As to the cars (there were three separate models), they were “different”, at least on the outside – basic chassis were carry-over from other Toyota models.  While Japanese styling was becoming somewhat mainstream by the 80s and 90s, Toyota went in a different direction, at least for the Vi and Cypha – for these vehicles Toyota tried for a retro-French, urban-chic motif. Or, maybe the discussion between the stylists went something like this:

“Hey, I was watching Godzilla Versus Megalon last night and it gave me an idea.

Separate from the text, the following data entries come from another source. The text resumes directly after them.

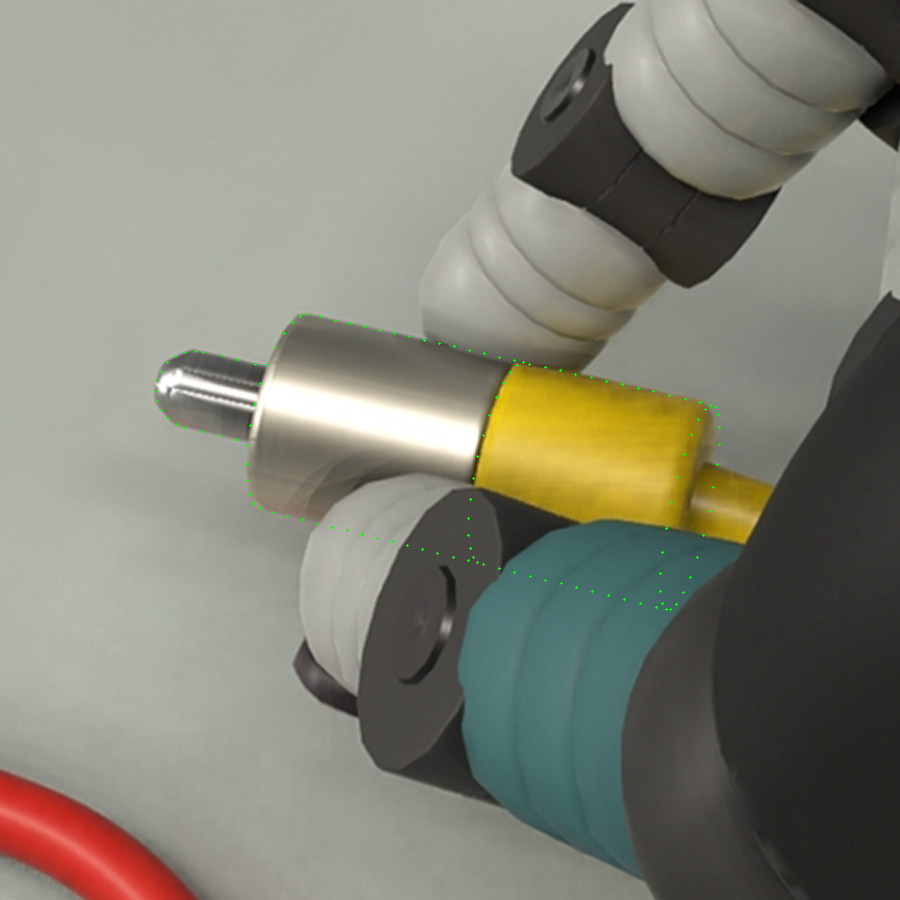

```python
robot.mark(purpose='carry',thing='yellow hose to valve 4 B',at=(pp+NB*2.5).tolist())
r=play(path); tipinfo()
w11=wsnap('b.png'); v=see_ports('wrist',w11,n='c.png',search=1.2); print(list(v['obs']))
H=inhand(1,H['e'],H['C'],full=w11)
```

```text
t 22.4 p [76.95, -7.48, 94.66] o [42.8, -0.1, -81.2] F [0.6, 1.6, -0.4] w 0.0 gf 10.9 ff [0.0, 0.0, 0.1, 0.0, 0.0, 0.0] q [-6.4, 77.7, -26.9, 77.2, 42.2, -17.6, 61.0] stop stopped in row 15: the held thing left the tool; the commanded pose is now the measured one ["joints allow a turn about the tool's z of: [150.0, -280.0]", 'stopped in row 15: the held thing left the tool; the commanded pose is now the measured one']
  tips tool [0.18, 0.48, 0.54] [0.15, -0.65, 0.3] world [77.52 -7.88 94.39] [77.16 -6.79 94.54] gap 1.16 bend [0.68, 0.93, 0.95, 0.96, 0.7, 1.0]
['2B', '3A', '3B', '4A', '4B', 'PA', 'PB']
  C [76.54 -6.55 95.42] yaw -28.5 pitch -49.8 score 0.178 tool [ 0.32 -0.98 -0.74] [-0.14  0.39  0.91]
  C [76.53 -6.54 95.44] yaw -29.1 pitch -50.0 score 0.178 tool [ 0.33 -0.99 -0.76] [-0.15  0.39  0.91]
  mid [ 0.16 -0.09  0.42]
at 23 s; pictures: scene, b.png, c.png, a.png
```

What if we took one car and made it look like Godzilla picked it up and bent it right in the middle.  The second one will look like he gave it a dose of atomic bad-breath and melted it around the edges.  For the last one, we’ll just make it look like he stepped on its back-end and squished it a little…”


Unfortunately, this venture proved even Toyota was not infallible.  After five years of lackluster sales, the company pulled the plug on WiLL in 2004, renaming all its Vista stores “Netz” and returning to a typical dealership format.


Perhaps if the Toyota executives had read the case study of the Sears Allstate they would have paused for a little more reflection…


Due to Nate’s very thorough article, I’m sure readers here know the history of the Allstate – badge-engineered from the Kaiser Corporation Henry J coupe (another nice post by Tom Klockau here).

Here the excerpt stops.